According to a government source, Brazilian President Jair Bolsonaro urged Pfizer Inc on Monday to accelerate the delivery of COVID-19 vaccinations, in order to speed up a sluggish national vaccination program.
According to testimony before a Senate inquiry investigating delays in vaccination the country with the world’s second-deadliest outbreak, Bolsonaro turned down vaccine offers from Pfizer last year.
According to the president’s office, Bolsonaro, his chief of staff, and ministers of health and international affairs held a conference conversation with Pfizer Brasil Chief Executive Marta Diez and Pfizer Latin America Chief Executive Carlos Murillo.

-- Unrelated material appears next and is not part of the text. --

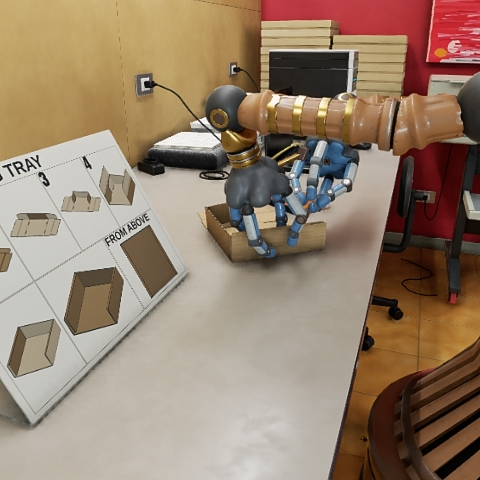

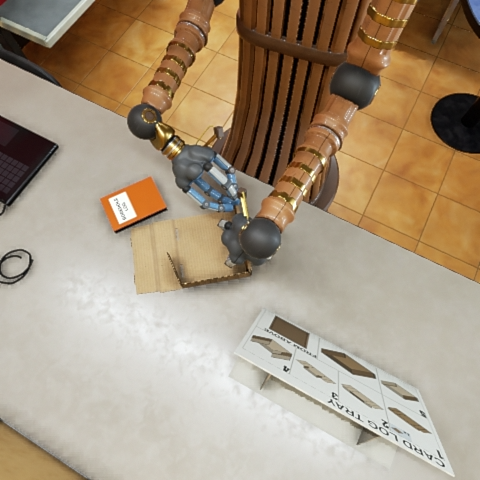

According to a government official familiar with the situation, Bolsonaro asked Pfizer executives if deliveries for later this year could be moved from the fourth quarter to June.
Pfizer Brasil did not respond to a request for comment on the meeting.

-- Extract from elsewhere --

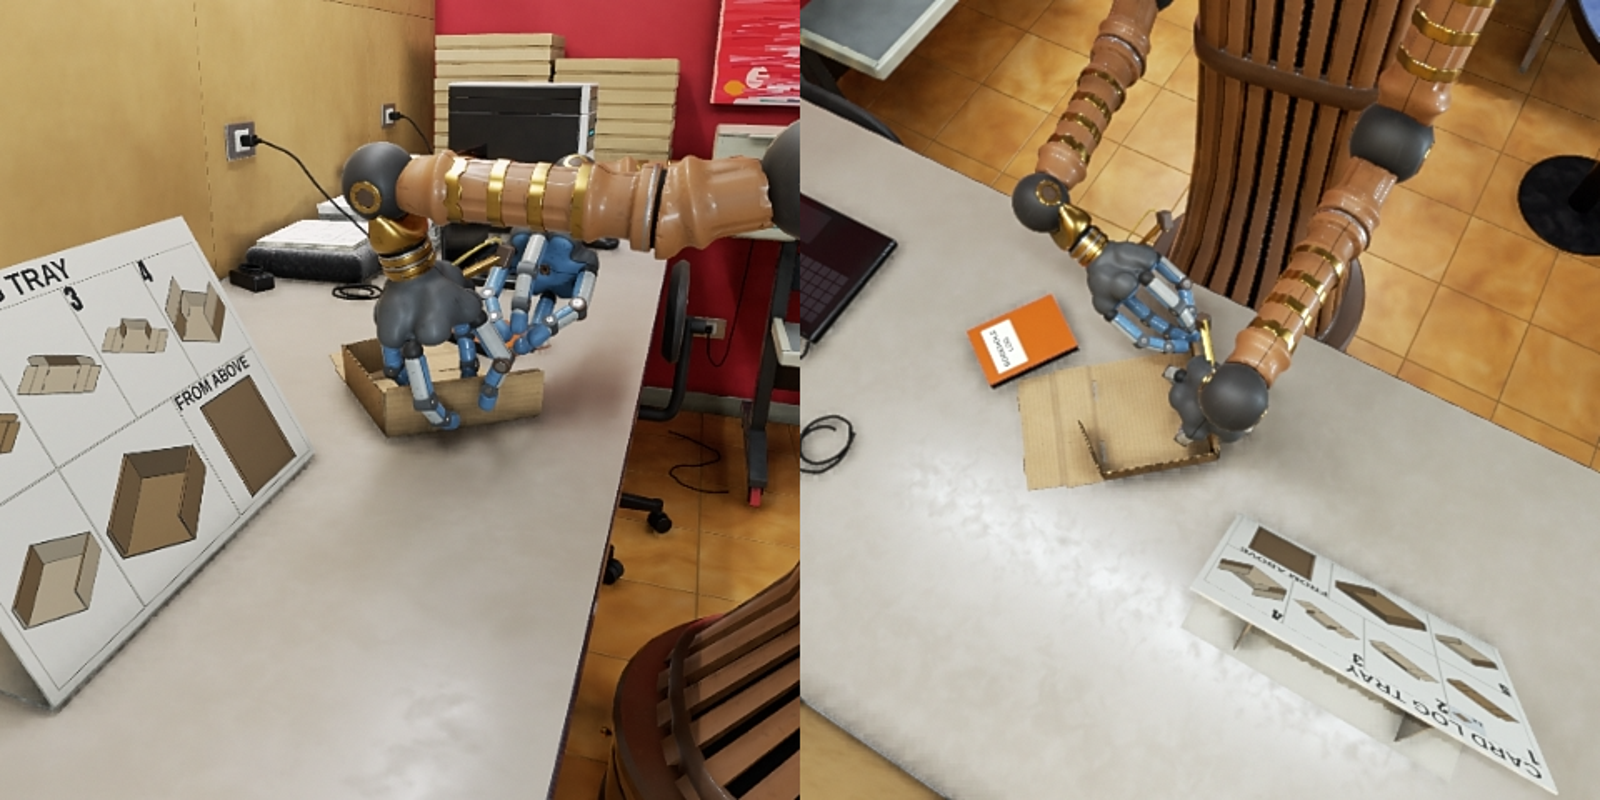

Almost half a million Brazilians have died from COVID-19, yet only 10.3% of the country’s 210 million people have received a first vaccine dose, and just 25% have been fully vaccinated, mainly with vaccines developed by China’s Sinovac Biotech Ltd and AstraZeneca Plc.

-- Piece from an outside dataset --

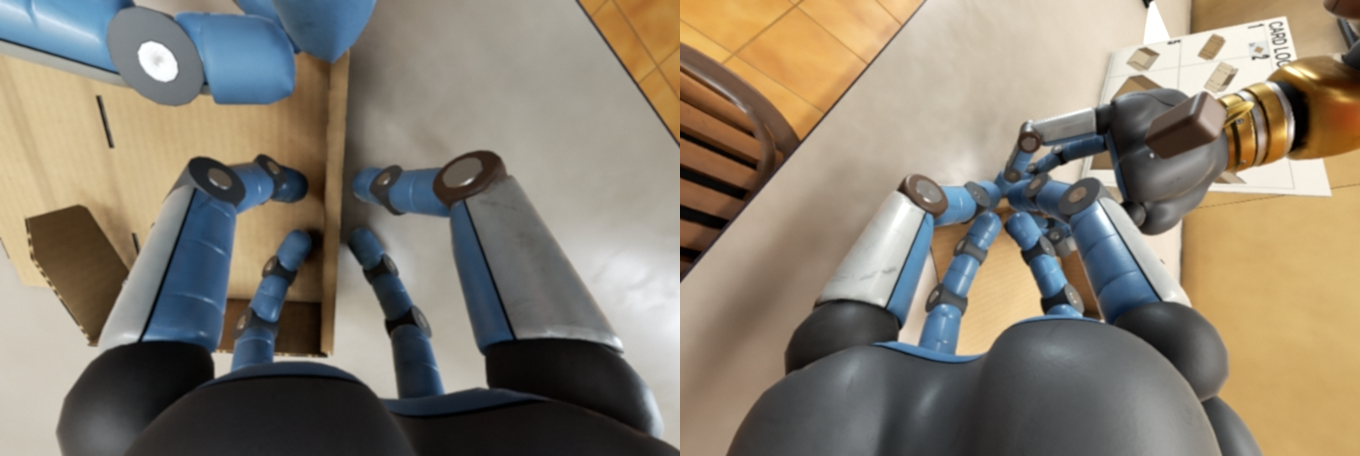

Bolsonaro, a vaccine skeptic who opposes social isolation and lockdown, has called for the use of the anti-malaria medicine hydroxychloroquine to treat COVID-19 patients, despite the lack of proof that it is effective.
A Senate commission is looking into the far-right leader’s administration for delays in a vaccine schedule that trails behind several other countries. The government never responded to communications from Pfizer last year proposing to sell vaccines, according to testimony before the commission.
Brazil agreed to buy 100 million doses from Pfizer in March, and the first pills came in late April. A second contract, signed in May, called for the delivery of another 100 million doses in the fourth quarter.